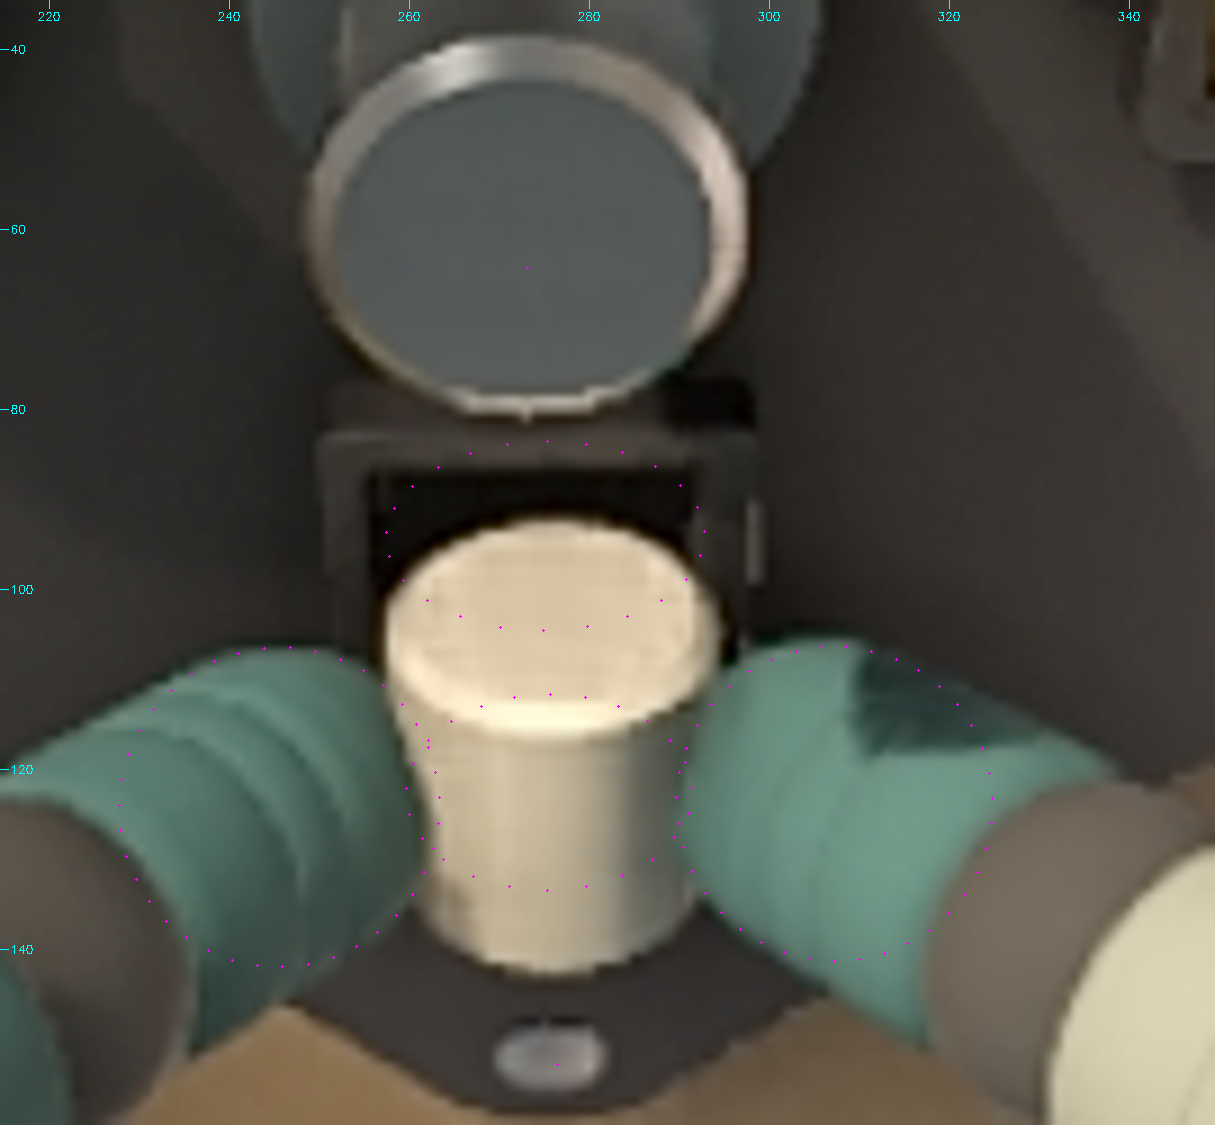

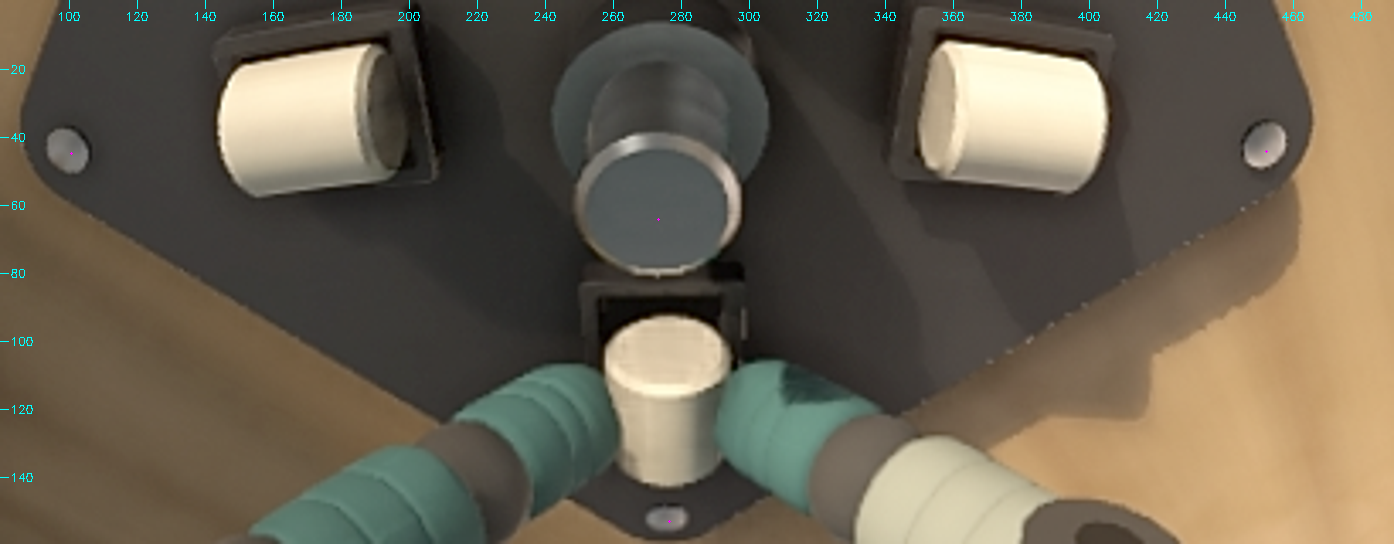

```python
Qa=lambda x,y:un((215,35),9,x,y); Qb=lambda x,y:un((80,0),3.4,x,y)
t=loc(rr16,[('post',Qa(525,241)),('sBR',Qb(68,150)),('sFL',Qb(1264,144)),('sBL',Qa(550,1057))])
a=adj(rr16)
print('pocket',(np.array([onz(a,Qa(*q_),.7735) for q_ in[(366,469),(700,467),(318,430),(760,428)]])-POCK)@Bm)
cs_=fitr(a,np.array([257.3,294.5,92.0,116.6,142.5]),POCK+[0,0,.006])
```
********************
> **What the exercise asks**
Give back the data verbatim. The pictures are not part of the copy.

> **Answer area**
```python
Qa=lambda x,y:un((215,35),9,x,y); Qb=lambda x,y:un((80,0),3.4,x,y)
t=loc(rr16,[('post',Qa(525,241)),('sBR',Qb(68,150)),('sFL',Qb(1264,144)),('sBL',Qa(550,1057))])
a=adj(rr16)
print('pocket',(np.array([onz(a,Qa(*q_),.7735) for q_ in[(366,469),(700,467),(318,430),(760,428)]])-POCK)@Bm)
cs_=fitr(a,np.array([257.3,294.5,92.0,116.6,142.5]),POCK+[0,0,.006])
```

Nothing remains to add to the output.